43. Could the provision be built on to that
which exists for stroke rehabilitation or does it need to be provided
separately and distinctly?
(Mr Curley) I think there are lots of distinctions
between the needs of people who have survived a stroke and the
people who have had a traumatic brain injury. One of the most
important is that most people who have had a traumatic brain injury
are young men under the age of 35 who ought to have a lifetime's
productive economic activity ahead of them and who, with proper
rehabilitation, could have, whereas for stroke survivors many
of those people are over the age of 60.
44. Could I take you on to the question of co-ordination
between services, whether it be health authority or social services,
the interlocking with the benefits system?

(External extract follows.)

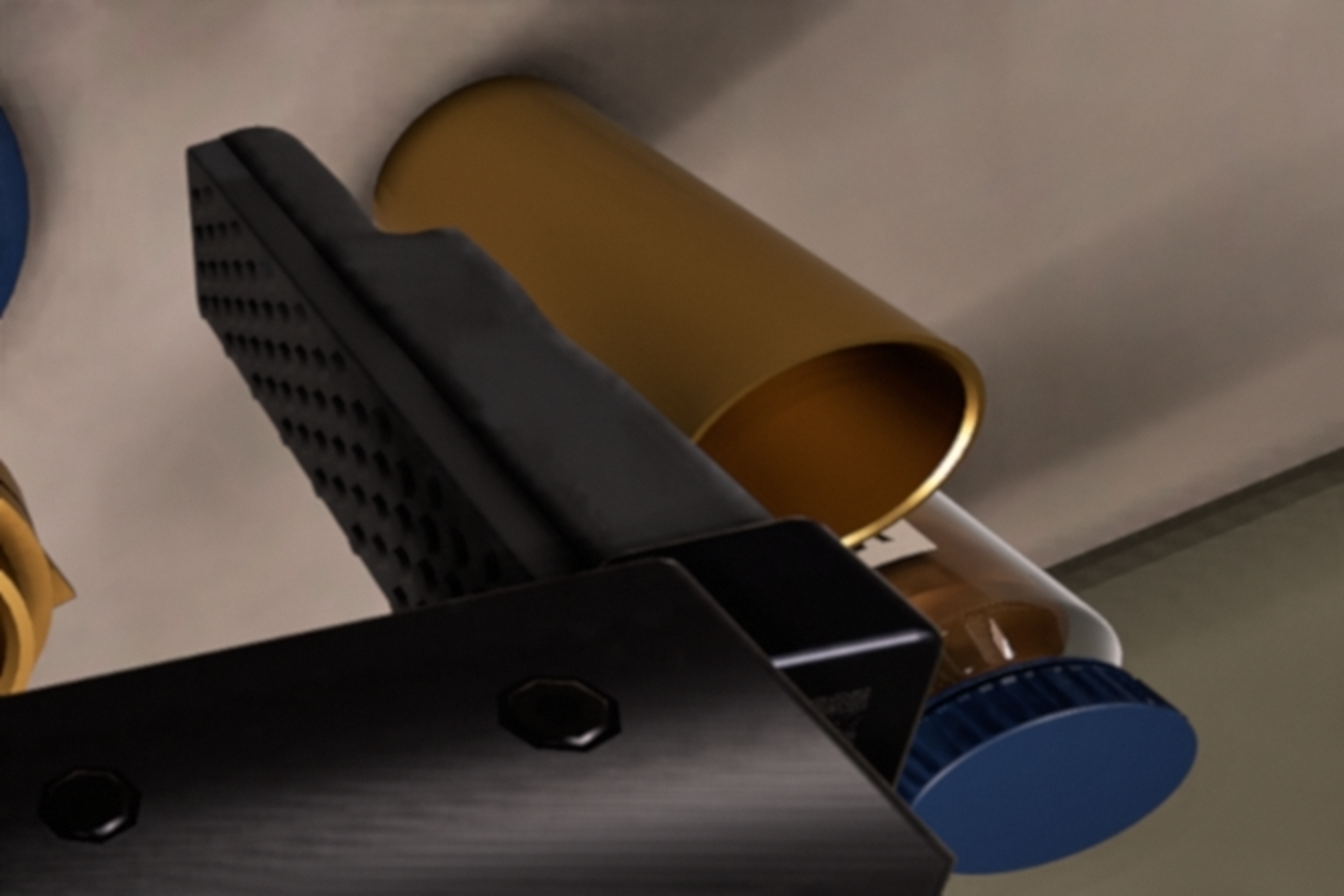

I think Mrs Hicks gave
us a very clear example of a lack of joined-up thinking in terms
of her own experience. How well do those agencies, clearly the
Benefits Agency and the Employment Service, work together in such
cases?
(Mr Curley) Again, in terms of our own experience
from the people who contact us and the people we talk to in Headway
groups, all too often the Benefits Agency shows it has very little
understanding of brain injury. This is particularly noticeable
where a general practitioners carry out assessments for disability
living allowance. All too often we hear of cases where people
with a brain injury are either refused a disability living allowance
or have been receiving it and then the allowance is withdrawn?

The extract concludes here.